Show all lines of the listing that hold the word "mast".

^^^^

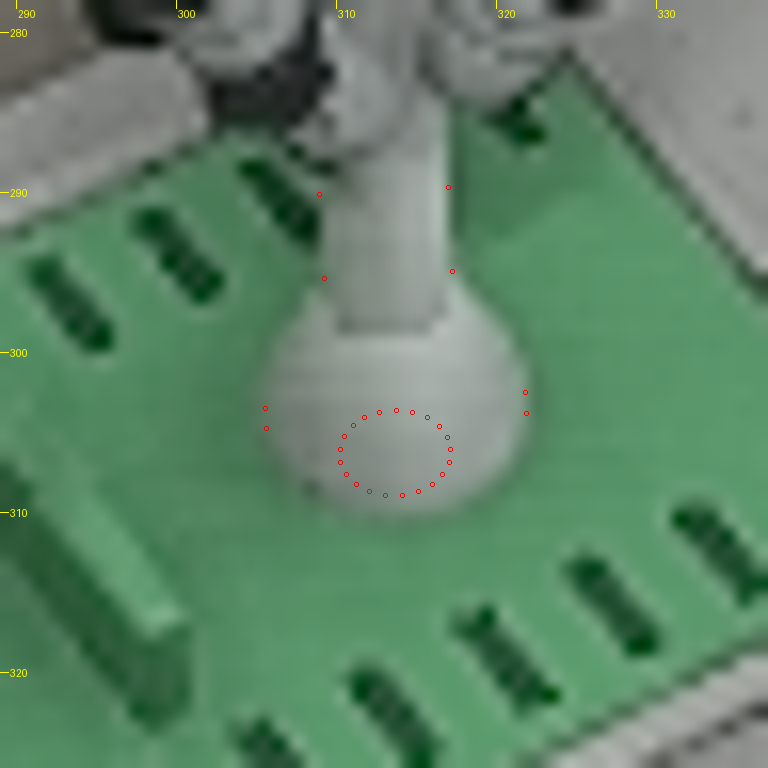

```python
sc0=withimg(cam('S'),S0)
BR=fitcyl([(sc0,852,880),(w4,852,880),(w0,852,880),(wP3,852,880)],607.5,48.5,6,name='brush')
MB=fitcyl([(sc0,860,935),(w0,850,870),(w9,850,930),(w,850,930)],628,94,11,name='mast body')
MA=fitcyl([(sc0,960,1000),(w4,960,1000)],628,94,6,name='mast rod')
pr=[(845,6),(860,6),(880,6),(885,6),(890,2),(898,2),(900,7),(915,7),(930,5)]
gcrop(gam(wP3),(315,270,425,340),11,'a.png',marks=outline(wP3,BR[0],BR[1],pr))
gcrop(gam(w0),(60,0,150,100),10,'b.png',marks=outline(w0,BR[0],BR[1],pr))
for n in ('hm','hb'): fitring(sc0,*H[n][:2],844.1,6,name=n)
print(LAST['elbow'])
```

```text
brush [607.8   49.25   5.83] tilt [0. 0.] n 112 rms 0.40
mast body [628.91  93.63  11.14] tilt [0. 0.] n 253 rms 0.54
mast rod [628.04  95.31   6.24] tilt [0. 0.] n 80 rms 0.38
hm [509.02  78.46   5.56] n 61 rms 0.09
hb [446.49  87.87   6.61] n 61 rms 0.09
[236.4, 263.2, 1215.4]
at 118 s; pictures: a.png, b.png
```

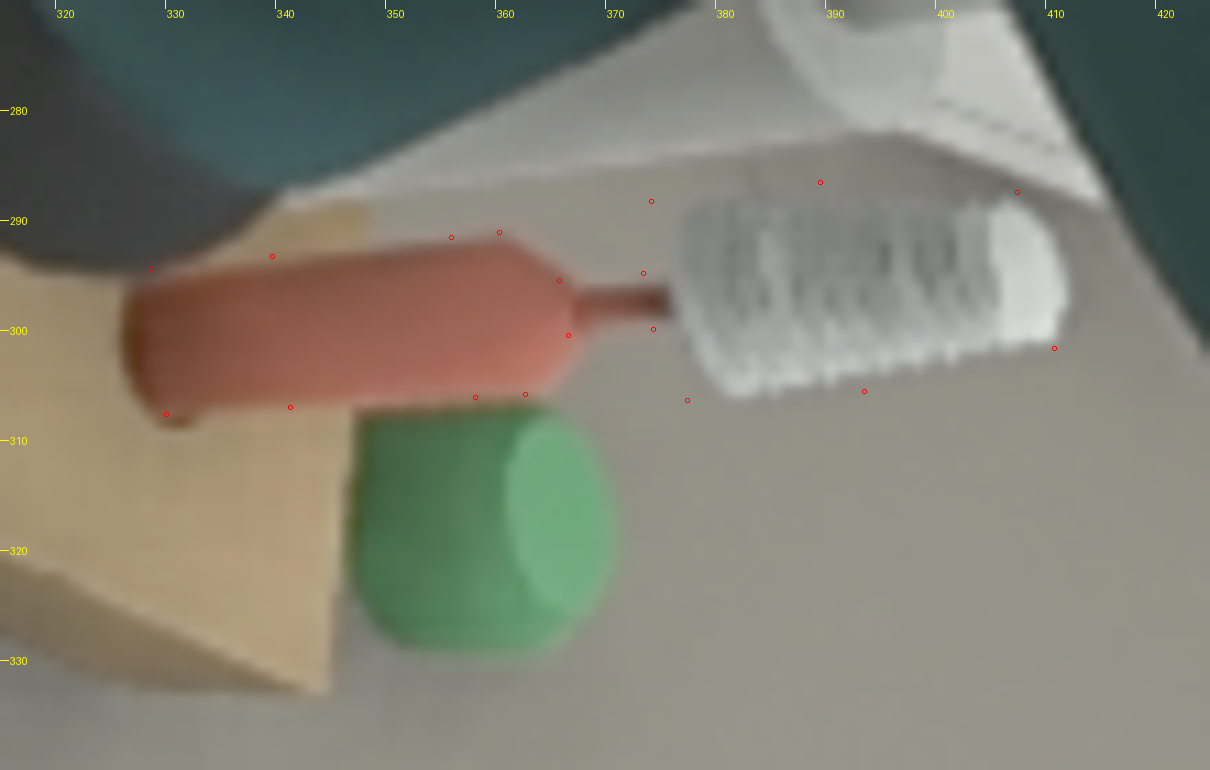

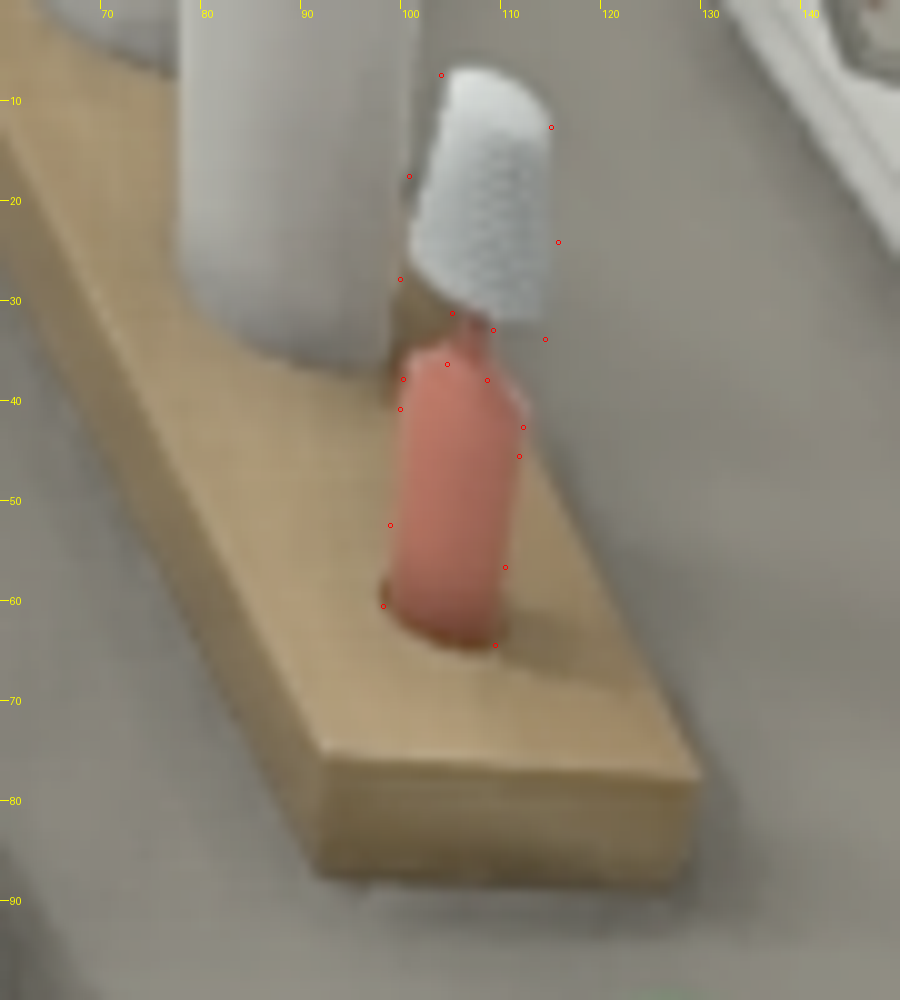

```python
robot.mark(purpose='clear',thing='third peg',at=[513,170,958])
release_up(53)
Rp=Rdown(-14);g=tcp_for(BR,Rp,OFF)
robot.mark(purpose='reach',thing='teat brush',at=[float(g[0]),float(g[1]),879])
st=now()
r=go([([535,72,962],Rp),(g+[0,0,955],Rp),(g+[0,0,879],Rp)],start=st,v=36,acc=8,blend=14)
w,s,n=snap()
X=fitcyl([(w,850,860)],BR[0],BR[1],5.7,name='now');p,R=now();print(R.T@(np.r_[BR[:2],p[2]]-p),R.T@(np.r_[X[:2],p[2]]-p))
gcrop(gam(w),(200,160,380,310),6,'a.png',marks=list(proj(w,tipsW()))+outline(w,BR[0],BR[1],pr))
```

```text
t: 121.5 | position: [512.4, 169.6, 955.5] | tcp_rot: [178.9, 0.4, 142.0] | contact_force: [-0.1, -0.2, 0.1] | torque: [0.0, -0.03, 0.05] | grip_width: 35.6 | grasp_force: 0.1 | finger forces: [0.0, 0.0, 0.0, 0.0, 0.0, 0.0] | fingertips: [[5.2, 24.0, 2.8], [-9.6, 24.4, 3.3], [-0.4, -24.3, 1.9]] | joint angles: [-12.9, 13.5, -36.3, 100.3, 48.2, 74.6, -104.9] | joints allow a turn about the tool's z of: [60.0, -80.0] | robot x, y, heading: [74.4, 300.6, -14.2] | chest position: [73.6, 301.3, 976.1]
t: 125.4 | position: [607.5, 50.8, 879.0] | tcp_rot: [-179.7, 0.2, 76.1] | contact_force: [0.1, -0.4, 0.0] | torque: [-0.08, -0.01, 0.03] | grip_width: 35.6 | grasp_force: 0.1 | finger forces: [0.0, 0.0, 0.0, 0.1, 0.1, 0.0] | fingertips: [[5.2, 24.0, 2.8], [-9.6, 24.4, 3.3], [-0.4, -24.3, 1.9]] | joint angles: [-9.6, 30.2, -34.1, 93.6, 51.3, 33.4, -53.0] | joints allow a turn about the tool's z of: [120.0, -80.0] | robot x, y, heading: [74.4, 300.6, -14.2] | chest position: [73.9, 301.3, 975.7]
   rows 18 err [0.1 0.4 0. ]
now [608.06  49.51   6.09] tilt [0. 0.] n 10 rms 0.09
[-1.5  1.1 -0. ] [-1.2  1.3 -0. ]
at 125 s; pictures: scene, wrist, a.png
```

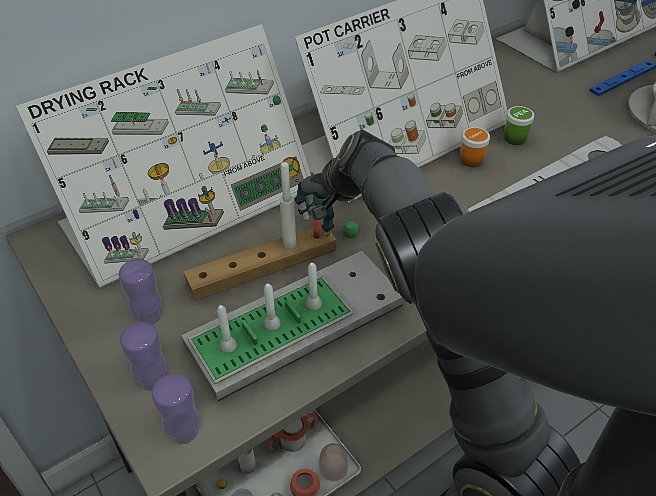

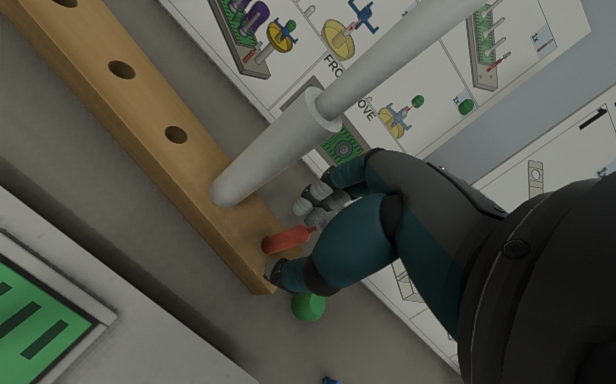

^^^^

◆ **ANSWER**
MB=fitcyl([(sc0,860,935),(w0,850,870),(w9,850,930),(w,850,930)],628,94,11,name='mast body')
MA=fitcyl([(sc0,960,1000),(w4,960,1000)],628,94,6,name='mast rod')
mast body [628.91  93.63  11.14] tilt [0. 0.] n 253 rms 0.54
mast rod [628.04  95.31   6.24] tilt [0. 0.] n 80 rms 0.38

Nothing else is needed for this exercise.